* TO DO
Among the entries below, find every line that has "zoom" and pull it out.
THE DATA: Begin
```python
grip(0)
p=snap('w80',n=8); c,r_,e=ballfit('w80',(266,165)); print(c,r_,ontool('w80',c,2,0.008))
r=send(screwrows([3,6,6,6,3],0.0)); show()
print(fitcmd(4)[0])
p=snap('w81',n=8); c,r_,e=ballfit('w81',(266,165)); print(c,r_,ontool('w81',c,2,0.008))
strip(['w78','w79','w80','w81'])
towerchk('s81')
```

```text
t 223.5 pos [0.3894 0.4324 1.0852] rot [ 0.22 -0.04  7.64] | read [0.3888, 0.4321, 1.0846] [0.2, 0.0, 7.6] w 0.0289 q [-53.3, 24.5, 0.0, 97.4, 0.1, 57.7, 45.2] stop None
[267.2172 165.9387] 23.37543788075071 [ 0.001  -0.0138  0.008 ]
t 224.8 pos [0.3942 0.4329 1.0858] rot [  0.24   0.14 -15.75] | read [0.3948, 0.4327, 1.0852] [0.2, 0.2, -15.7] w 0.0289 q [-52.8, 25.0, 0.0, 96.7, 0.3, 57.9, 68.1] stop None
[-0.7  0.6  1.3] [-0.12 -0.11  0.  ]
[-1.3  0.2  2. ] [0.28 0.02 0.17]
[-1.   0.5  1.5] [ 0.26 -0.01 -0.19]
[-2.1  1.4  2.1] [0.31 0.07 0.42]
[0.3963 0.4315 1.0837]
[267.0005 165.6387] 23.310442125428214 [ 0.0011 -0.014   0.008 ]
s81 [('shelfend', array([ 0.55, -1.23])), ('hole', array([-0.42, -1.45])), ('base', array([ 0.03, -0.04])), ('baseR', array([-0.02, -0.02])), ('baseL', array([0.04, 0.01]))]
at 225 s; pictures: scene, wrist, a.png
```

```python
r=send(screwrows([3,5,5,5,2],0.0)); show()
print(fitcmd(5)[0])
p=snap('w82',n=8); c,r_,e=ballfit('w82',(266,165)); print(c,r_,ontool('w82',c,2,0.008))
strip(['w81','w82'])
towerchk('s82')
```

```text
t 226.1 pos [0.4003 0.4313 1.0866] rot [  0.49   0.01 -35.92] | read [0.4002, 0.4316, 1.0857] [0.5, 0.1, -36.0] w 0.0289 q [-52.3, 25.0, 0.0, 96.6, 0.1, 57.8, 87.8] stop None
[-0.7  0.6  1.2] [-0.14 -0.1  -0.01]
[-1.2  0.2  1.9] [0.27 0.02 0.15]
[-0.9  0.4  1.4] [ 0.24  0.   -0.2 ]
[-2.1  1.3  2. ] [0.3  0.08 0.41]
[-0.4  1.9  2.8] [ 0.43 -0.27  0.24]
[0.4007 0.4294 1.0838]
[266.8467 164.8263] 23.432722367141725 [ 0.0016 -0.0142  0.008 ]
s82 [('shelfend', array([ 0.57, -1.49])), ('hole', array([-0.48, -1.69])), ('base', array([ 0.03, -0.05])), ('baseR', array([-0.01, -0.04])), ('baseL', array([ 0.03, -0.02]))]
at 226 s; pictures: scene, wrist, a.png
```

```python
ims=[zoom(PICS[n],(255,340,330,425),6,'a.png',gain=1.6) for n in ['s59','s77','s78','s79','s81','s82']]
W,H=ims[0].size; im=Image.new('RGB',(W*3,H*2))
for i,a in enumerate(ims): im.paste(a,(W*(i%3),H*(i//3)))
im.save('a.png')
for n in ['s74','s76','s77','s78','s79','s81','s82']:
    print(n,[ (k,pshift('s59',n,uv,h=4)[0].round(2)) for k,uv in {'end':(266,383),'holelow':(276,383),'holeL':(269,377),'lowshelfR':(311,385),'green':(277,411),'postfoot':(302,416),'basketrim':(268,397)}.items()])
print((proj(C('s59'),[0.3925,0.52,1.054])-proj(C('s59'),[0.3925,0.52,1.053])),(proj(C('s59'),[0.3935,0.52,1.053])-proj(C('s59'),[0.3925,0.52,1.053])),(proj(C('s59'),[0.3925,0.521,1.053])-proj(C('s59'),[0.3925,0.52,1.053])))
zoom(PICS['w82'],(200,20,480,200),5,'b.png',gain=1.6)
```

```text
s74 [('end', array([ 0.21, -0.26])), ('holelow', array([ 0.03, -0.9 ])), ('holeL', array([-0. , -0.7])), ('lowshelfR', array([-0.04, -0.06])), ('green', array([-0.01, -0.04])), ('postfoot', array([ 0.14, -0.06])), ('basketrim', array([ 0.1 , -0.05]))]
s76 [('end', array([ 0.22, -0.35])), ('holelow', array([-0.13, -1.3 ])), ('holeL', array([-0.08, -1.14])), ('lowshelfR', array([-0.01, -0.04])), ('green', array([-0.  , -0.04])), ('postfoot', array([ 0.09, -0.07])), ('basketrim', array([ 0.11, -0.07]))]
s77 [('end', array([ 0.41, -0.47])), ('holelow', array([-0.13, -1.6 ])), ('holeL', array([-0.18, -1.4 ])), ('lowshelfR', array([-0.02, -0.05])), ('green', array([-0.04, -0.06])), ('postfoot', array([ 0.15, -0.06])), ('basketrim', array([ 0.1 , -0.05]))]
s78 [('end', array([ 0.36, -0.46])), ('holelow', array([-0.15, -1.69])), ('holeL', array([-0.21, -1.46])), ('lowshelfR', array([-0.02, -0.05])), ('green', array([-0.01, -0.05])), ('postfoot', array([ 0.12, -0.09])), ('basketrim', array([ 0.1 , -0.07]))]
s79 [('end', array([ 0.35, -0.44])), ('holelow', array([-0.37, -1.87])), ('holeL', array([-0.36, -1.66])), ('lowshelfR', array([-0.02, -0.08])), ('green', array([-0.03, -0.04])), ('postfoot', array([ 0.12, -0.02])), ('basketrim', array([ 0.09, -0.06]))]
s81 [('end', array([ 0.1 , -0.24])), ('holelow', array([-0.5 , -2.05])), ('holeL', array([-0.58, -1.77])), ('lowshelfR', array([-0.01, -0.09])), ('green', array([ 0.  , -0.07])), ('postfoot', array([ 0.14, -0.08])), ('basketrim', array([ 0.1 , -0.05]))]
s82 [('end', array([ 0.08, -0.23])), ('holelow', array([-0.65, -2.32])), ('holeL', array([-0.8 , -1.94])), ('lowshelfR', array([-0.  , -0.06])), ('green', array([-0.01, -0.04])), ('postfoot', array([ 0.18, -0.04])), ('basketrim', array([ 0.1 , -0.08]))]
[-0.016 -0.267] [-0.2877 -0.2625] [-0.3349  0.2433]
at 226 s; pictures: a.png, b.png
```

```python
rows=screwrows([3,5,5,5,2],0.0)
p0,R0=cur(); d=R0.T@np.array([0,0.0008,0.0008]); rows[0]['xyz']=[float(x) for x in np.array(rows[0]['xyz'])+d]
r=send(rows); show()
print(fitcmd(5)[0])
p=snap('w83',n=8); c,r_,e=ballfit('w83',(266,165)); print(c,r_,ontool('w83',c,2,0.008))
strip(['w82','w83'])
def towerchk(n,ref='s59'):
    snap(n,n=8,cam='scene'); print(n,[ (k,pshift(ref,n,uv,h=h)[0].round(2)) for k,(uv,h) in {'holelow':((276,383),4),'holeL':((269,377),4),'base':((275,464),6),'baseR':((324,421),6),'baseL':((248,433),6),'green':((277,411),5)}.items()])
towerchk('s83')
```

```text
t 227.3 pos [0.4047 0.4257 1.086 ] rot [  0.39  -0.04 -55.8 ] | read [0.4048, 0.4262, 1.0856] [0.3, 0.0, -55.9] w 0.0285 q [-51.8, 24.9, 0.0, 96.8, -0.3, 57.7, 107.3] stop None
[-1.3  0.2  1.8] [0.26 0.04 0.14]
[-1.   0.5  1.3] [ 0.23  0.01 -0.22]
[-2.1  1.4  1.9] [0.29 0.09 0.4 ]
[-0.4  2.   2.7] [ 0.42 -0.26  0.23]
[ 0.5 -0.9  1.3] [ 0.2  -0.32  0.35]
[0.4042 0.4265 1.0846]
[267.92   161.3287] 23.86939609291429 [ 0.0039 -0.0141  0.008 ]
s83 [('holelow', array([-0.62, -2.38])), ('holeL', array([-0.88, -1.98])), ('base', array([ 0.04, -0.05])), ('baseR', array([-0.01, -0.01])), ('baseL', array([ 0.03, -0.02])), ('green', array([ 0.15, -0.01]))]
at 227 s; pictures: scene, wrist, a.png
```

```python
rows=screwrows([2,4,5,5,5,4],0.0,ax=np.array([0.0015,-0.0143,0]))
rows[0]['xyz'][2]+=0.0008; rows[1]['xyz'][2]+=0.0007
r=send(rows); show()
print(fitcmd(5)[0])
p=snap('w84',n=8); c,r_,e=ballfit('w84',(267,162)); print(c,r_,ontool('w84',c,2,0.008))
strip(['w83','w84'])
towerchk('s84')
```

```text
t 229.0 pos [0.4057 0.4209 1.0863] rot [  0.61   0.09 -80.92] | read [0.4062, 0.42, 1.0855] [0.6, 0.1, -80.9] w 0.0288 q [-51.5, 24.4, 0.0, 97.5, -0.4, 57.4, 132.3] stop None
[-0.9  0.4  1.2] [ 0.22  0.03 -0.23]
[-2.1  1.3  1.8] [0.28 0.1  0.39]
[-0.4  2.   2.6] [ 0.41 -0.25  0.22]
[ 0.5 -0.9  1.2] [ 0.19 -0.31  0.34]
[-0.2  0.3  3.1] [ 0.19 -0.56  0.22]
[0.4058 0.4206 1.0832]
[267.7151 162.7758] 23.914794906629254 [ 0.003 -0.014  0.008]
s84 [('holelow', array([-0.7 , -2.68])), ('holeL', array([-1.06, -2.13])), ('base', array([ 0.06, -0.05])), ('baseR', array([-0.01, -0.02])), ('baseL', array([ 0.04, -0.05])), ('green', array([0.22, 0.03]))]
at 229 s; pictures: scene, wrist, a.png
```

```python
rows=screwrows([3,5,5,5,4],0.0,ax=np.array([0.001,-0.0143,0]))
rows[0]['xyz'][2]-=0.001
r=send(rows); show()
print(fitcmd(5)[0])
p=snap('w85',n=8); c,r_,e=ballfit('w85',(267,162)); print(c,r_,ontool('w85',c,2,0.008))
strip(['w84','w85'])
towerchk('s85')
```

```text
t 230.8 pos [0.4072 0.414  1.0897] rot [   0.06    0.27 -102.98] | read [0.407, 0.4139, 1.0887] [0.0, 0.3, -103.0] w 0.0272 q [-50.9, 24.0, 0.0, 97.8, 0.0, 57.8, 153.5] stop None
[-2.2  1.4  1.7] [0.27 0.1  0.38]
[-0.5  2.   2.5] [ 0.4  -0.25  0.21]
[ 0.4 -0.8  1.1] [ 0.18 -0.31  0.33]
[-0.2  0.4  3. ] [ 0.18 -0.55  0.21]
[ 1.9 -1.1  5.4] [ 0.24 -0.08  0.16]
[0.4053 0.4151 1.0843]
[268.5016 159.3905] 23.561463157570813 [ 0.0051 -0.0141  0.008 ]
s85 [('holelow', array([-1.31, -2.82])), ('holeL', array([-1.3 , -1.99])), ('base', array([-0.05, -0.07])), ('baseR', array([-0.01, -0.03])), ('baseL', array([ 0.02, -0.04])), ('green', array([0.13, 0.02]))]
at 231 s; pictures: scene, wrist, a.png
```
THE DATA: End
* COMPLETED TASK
ims=[zoom(PICS[n],(255,340,330,425),6,'a.png',gain=1.6) for n in ['s59','s77','s78','s79','s81','s82']]
zoom(PICS['w82'],(200,20,480,200),5,'b.png',gain=1.6)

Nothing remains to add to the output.